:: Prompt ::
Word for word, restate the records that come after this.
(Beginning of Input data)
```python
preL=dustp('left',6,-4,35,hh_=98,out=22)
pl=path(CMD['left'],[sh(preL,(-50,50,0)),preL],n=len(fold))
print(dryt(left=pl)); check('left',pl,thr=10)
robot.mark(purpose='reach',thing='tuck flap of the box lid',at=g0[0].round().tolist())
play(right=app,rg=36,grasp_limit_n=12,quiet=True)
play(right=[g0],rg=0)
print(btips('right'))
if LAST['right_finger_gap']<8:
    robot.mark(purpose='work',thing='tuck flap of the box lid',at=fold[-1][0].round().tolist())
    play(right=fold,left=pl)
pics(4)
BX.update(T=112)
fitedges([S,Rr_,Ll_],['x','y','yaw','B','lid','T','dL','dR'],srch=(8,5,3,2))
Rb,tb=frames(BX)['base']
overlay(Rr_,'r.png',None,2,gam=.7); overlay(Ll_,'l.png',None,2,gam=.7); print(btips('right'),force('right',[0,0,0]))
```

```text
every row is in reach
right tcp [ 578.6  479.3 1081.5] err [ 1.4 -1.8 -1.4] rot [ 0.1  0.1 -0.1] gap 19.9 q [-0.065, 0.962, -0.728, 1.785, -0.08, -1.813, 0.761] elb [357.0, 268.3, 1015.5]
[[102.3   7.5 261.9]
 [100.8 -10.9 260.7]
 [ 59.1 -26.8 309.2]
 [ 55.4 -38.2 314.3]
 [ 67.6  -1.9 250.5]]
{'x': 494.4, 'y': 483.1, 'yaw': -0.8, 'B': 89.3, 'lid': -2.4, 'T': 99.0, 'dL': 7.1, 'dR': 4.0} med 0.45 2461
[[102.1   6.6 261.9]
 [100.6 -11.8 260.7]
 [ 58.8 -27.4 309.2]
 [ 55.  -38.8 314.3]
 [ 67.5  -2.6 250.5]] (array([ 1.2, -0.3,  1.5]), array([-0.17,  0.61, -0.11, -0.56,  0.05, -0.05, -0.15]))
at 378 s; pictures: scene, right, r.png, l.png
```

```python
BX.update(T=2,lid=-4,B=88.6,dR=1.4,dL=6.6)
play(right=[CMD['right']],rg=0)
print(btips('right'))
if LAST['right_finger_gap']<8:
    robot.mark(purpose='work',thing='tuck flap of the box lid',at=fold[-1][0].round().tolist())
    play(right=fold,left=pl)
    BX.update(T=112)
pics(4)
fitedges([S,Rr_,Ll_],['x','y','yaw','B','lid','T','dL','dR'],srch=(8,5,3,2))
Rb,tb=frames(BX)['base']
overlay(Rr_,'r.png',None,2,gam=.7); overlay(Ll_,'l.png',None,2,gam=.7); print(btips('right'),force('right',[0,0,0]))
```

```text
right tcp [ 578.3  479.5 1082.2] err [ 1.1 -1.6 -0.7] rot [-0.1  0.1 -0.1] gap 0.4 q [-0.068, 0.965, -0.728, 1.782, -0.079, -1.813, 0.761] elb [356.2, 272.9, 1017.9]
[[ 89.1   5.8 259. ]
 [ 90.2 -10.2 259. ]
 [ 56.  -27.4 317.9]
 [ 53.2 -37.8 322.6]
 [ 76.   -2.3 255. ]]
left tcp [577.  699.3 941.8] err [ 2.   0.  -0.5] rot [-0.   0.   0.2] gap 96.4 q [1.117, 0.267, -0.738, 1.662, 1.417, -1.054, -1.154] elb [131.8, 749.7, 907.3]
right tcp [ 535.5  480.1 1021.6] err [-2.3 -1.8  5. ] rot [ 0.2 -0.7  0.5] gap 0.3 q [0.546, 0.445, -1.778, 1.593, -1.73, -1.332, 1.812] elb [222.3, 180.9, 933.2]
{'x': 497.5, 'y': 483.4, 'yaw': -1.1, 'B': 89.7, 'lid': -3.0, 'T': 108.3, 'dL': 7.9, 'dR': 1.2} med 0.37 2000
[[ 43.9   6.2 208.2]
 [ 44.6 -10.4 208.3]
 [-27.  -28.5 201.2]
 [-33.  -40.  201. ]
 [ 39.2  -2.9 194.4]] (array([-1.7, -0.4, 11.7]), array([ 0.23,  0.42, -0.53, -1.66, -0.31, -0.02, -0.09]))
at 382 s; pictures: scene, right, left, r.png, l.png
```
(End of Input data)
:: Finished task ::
```python
preL=dustp('left',6,-4,35,hh_=98,out=22)
pl=path(CMD['left'],[sh(preL,(-50,50,0)),preL],n=len(fold))
print(dryt(left=pl)); check('left',pl,thr=10)
robot.mark(purpose='reach',thing='tuck flap of the box lid',at=g0[0].round().tolist())
play(right=app,rg=36,grasp_limit_n=12,quiet=True)
play(right=[g0],rg=0)
print(btips('right'))
if LAST['right_finger_gap']<8:
    robot.mark(purpose='work',thing='tuck flap of the box lid',at=fold[-1][0].round().tolist())
    play(right=fold,left=pl)
pics(4)
BX.update(T=112)
fitedges([S,Rr_,Ll_],['x','y','yaw','B','lid','T','dL','dR'],srch=(8,5,3,2))
Rb,tb=frames(BX)['base']
overlay(Rr_,'r.png',None,2,gam=.7); overlay(Ll_,'l.png',None,2,gam=.7); print(btips('right'),force('right',[0,0,0]))
```

```text
every row is in reach
right tcp [ 578.6  479.3 1081.5] err [ 1.4 -1.8 -1.4] rot [ 0.1  0.1 -0.1] gap 19.9 q [-0.065, 0.962, -0.728, 1.785, -0.08, -1.813, 0.761] elb [357.0, 268.3, 1015.5]
[[102.3   7.5 261.9]
 [100.8 -10.9 260.7]
 [ 59.1 -26.8 309.2]
 [ 55.4 -38.2 314.3]
 [ 67.6  -1.9 250.5]]
{'x': 494.4, 'y': 483.1, 'yaw': -0.8, 'B': 89.3, 'lid': -2.4, 'T': 99.0, 'dL': 7.1, 'dR': 4.0} med 0.45 2461
[[102.1   6.6 261.9]
 [100.6 -11.8 260.7]
 [ 58.8 -27.4 309.2]
 [ 55.  -38.8 314.3]
 [ 67.5  -2.6 250.5]] (array([ 1.2, -0.3,  1.5]), array([-0.17,  0.61, -0.11, -0.56,  0.05, -0.05, -0.15]))
at 378 s; pictures: scene, right, r.png, l.png
```

```python
BX.update(T=2,lid=-4,B=88.6,dR=1.4,dL=6.6)
play(right=[CMD['right']],rg=0)
print(btips('right'))
if LAST['right_finger_gap']<8:
    robot.mark(purpose='work',thing='tuck flap of the box lid',at=fold[-1][0].round().tolist())
    play(right=fold,left=pl)
    BX.update(T=112)
pics(4)
fitedges([S,Rr_,Ll_],['x','y','yaw','B','lid','T','dL','dR'],srch=(8,5,3,2))
Rb,tb=frames(BX)['base']
overlay(Rr_,'r.png',None,2,gam=.7); overlay(Ll_,'l.png',None,2,gam=.7); print(btips('right'),force('right',[0,0,0]))
```

```text
right tcp [ 578.3  479.5 1082.2] err [ 1.1 -1.6 -0.7] rot [-0.1  0.1 -0.1] gap 0.4 q [-0.068, 0.965, -0.728, 1.782, -0.079, -1.813, 0.761] elb [356.2, 272.9, 1017.9]
[[ 89.1   5.8 259. ]
 [ 90.2 -10.2 259. ]
 [ 56.  -27.4 317.9]
 [ 53.2 -37.8 322.6]
 [ 76.   -2.3 255. ]]
left tcp [577.  699.3 941.8] err [ 2.   0.  -0.5] rot [-0.   0.   0.2] gap 96.4 q [1.117, 0.267, -0.738, 1.662, 1.417, -1.054, -1.154] elb [131.8, 749.7, 907.3]
right tcp [ 535.5  480.1 1021.6] err [-2.3 -1.8  5. ] rot [ 0.2 -0.7  0.5] gap 0.3 q [0.546, 0.445, -1.778, 1.593, -1.73, -1.332, 1.812] elb [222.3, 180.9, 933.2]
{'x': 497.5, 'y': 483.4, 'yaw': -1.1, 'B': 89.7, 'lid': -3.0, 'T': 108.3, 'dL': 7.9, 'dR': 1.2} med 0.37 2000
[[ 43.9   6.2 208.2]
 [ 44.6 -10.4 208.3]
 [-27.  -28.5 201.2]
 [-33.  -40.  201. ]
 [ 39.2  -2.9 194.4]] (array([-1.7, -0.4, 11.7]), array([ 0.23,  0.42, -0.53, -1.66, -0.31, -0.02, -0.09]))
at 382 s; pictures: scene, right, left, r.png, l.png
```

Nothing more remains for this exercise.